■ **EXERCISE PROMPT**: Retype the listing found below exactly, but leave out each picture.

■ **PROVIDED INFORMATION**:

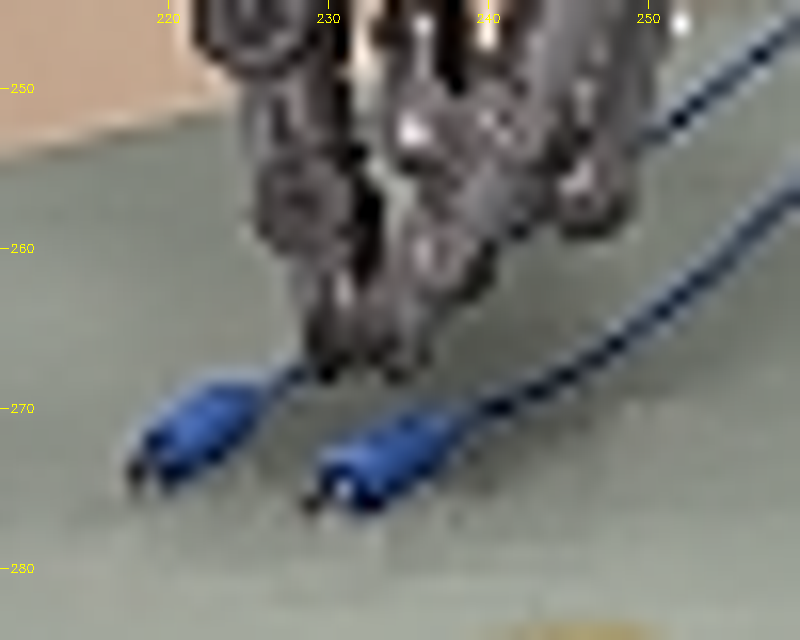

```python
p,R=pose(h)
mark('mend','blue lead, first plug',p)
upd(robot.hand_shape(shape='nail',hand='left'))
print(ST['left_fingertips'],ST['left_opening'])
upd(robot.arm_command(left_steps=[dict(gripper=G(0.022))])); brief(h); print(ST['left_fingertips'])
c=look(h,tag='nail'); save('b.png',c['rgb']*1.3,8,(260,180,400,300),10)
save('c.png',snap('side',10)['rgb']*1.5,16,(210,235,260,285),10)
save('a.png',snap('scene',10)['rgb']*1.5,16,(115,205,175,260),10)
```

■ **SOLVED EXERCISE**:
```python
p,R=pose(h)
mark('mend','blue lead, first plug',p)
upd(robot.hand_shape(shape='nail',hand='left'))
print(ST['left_fingertips'],ST['left_opening'])
upd(robot.arm_command(left_steps=[dict(gripper=G(0.022))])); brief(h); print(ST['left_fingertips'])
c=look(h,tag='nail'); save('b.png',c['rgb']*1.3,8,(260,180,400,300),10)
save('c.png',snap('side',10)['rgb']*1.5,16,(210,235,260,285),10)
save('a.png',snap('scene',10)['rgb']*1.5,16,(115,205,175,260),10)
```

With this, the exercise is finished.